American judge (1935–2017)

Lawrence S. Margolis (March 13, 1935 – January 18, 2017) was a judge of the United States Court of Federal Claims from 1982 to 1997.

== Life and career ==
Born in Philadelphia, to Reuben and Mollie Margolis, Margolis received a Bachelor of Arts from Central High School in Philadelphia, followed by a Bachelor of Science in mechanical engineering from the Drexel Institute of Technology (now Drexel University) in 1957; and a Juris Doctor from George Washington University Law School in 1961. After being admitted to the District of Columbia Bar, he was a patent examiner for the United States Patent Office from 1957 to 1962, and was then patent counsel to the Naval Ordnance Laboratory in White Oak, Maryland until 1963, and then assistant corporation counsel for the District of Columbia from 1963 to 1966. While serving in the latter position, he also maintained a private legal practice in Silver Spring, Maryland. He joined the United States Department of Justice as a trial attorney in the Criminal Division and special assistant United States attorney for District of Columbia from 1966 to 1968, also serving as a consultant to the President's National Crime Commission from 1966 to 1967.
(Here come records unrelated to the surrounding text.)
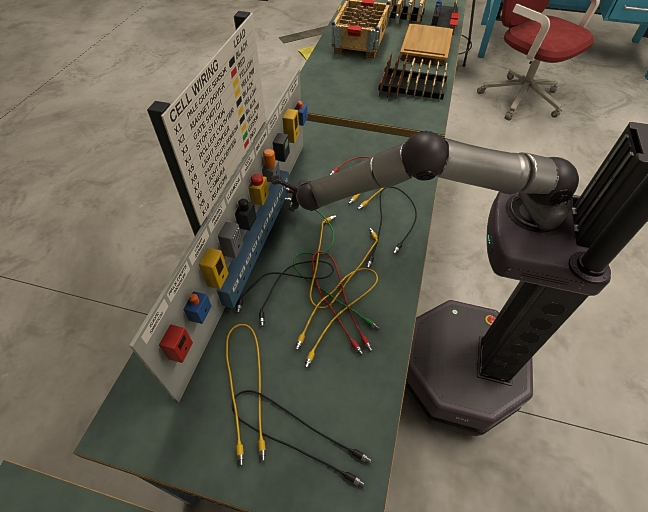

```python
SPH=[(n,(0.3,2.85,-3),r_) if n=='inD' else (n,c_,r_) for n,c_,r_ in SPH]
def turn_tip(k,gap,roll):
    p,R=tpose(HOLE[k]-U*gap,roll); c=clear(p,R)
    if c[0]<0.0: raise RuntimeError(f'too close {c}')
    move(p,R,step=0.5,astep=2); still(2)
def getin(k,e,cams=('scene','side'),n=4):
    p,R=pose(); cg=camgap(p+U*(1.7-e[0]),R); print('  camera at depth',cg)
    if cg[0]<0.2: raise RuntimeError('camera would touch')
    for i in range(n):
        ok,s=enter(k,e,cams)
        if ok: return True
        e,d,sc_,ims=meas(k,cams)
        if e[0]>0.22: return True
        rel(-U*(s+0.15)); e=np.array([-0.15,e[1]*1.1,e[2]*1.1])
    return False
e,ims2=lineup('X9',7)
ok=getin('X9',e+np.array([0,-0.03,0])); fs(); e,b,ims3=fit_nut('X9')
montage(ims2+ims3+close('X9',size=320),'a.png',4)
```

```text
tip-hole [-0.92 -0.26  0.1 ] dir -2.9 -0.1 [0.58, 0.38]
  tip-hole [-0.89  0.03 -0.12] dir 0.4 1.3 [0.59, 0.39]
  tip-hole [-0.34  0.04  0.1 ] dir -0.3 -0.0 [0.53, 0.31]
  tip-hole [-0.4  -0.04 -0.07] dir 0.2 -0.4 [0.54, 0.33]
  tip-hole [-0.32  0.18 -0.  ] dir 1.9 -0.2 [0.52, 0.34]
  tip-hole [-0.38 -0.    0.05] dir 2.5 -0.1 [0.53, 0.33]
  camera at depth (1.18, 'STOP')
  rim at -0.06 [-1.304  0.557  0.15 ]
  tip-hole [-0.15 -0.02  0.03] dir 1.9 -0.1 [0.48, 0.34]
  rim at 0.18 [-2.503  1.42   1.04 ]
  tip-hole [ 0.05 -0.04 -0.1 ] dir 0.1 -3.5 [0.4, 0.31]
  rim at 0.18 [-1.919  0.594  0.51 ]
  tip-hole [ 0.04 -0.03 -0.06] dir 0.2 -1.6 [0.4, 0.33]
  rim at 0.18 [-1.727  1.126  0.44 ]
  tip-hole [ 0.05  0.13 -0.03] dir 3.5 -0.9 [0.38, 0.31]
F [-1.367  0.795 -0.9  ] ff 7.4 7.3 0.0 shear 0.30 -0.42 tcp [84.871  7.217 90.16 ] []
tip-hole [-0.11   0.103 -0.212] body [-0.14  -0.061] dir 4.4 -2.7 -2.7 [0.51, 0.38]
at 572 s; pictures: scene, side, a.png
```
He was an assistant United States attorney for the District of Columbia from 1968 to 1971, at which time he was appointed to an eight-year term as a United States magistrate judge for the District of Columbia in 1971. He was reappointed for a second 8-year term in 1979 and served until December 1982. On September 27, 1982, Margolis was nominated by President Ronald Reagan to a new seat on the United States Claims Court authorized by 96 Stat. 27. He was confirmed by the United States Senate on December 10, 1982, he received his commission the same day, and took his oath of office on December 15, 1982. He assumed senior status on December 14, 1997.

Margolis married Doris May Rosenberg on January 30, 1960, with whom he had two children, Mary Aleta and Paul Oliver. Margolis died on January 18, 2017 at the age of 81.